L'examen interne permettra d'assurer que nous nous engageons sérieusement dans le but de maximiser nos ressources et d'apporter ce modeste enrichissement à l'expérience canadienne. Je suis convaincue que ceux qui nous écoutent songent à la portée potentielle de cette orientation bureaucratique et à ce qu'en seront les incidences potentielles. Je me réjouis certainement des initiatives entreprises par le gouvernement, que les personnes qui vivent avec un handicap, ainsi que leur famille, attendent avec impatience.

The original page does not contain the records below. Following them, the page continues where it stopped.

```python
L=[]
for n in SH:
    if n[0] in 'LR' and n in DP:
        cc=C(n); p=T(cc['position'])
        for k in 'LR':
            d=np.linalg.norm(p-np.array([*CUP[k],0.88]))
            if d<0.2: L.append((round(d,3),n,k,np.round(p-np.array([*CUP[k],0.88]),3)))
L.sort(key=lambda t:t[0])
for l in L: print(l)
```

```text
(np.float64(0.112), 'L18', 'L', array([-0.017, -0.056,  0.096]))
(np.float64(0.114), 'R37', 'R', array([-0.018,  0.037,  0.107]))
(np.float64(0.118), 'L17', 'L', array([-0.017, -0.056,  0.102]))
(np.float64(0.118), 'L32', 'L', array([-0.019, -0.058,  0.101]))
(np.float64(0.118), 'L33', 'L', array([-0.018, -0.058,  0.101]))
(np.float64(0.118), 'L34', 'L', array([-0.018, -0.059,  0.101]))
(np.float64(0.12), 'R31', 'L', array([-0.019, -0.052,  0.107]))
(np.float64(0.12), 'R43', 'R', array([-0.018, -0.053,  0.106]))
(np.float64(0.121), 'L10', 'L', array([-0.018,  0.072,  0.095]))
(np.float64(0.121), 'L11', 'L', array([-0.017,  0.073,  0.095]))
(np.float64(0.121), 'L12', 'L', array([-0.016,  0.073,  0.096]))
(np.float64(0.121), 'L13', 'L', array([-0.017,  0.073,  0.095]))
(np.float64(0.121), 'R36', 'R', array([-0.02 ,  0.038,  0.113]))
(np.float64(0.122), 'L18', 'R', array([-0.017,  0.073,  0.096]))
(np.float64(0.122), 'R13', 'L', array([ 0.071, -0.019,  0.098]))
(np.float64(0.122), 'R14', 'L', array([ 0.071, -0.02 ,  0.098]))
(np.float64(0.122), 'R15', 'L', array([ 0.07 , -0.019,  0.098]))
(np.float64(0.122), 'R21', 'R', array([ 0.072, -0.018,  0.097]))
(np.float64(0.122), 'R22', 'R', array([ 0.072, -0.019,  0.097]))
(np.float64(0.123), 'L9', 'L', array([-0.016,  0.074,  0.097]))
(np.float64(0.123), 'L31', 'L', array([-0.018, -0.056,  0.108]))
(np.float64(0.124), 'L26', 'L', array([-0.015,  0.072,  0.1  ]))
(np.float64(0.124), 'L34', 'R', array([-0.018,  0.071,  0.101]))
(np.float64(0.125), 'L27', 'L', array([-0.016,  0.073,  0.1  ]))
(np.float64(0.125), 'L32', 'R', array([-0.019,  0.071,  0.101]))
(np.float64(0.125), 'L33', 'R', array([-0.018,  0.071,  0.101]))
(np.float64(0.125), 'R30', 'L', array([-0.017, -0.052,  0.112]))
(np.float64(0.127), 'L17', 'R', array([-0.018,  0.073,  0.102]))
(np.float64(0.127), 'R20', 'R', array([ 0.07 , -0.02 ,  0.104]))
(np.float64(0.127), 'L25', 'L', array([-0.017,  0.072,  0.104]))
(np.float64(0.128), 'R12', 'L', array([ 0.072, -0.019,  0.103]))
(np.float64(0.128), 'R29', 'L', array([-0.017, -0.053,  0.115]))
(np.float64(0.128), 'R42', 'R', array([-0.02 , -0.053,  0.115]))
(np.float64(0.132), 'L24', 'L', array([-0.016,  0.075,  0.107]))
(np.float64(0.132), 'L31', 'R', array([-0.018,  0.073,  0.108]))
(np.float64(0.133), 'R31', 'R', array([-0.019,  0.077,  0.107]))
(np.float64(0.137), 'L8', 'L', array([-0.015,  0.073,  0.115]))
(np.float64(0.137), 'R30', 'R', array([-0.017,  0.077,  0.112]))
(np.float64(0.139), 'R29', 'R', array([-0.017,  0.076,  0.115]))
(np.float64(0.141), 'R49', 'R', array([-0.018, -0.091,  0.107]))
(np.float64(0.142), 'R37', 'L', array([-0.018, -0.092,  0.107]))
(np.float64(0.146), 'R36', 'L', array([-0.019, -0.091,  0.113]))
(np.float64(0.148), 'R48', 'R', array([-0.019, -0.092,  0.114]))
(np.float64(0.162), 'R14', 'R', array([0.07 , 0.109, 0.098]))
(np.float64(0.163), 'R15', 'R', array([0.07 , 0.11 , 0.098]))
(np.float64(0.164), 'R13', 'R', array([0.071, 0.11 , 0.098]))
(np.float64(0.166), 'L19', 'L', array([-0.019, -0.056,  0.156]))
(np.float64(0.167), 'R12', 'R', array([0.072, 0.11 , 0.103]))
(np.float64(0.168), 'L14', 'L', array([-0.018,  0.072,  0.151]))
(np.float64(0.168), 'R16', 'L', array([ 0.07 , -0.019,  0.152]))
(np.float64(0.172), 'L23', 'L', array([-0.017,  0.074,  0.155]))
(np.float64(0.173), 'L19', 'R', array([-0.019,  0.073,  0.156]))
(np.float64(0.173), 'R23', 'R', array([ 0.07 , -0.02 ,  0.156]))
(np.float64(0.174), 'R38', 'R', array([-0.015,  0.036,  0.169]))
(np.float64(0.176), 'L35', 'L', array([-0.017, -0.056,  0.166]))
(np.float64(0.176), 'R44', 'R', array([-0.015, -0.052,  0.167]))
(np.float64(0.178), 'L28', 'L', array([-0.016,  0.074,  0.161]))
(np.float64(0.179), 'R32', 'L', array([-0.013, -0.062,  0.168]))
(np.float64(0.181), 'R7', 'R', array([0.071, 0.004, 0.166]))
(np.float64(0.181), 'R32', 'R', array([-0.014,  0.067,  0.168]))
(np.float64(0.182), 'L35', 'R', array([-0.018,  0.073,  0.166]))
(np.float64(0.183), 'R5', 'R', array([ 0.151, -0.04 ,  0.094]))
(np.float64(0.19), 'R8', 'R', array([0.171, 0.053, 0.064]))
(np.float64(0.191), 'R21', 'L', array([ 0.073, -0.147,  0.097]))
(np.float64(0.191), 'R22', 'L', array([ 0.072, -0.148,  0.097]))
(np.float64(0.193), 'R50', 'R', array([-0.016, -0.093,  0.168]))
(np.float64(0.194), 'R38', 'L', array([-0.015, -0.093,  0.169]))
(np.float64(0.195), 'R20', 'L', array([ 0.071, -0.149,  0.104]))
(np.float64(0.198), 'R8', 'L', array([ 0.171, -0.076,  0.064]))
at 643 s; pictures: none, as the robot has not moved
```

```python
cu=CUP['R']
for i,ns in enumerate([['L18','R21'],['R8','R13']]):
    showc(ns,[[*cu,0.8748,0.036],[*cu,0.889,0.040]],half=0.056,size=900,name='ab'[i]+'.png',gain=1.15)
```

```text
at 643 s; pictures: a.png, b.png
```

Comme je l'ai déjà dit, il s'agit des fruits murs, c'est-à-dire que ces mesures vont de soi, pour ainsi dire. Attaquons-nous immédiatement à ces problèmes pour ensuite mieux traiter des obstacles plus complexes auxquels font face les personnes handicapées au Canada. Je tends la main aux députés d'en face pour que nous travaillions ensemble, car c'est ce que nous sommes tenus de faire à la Chambre.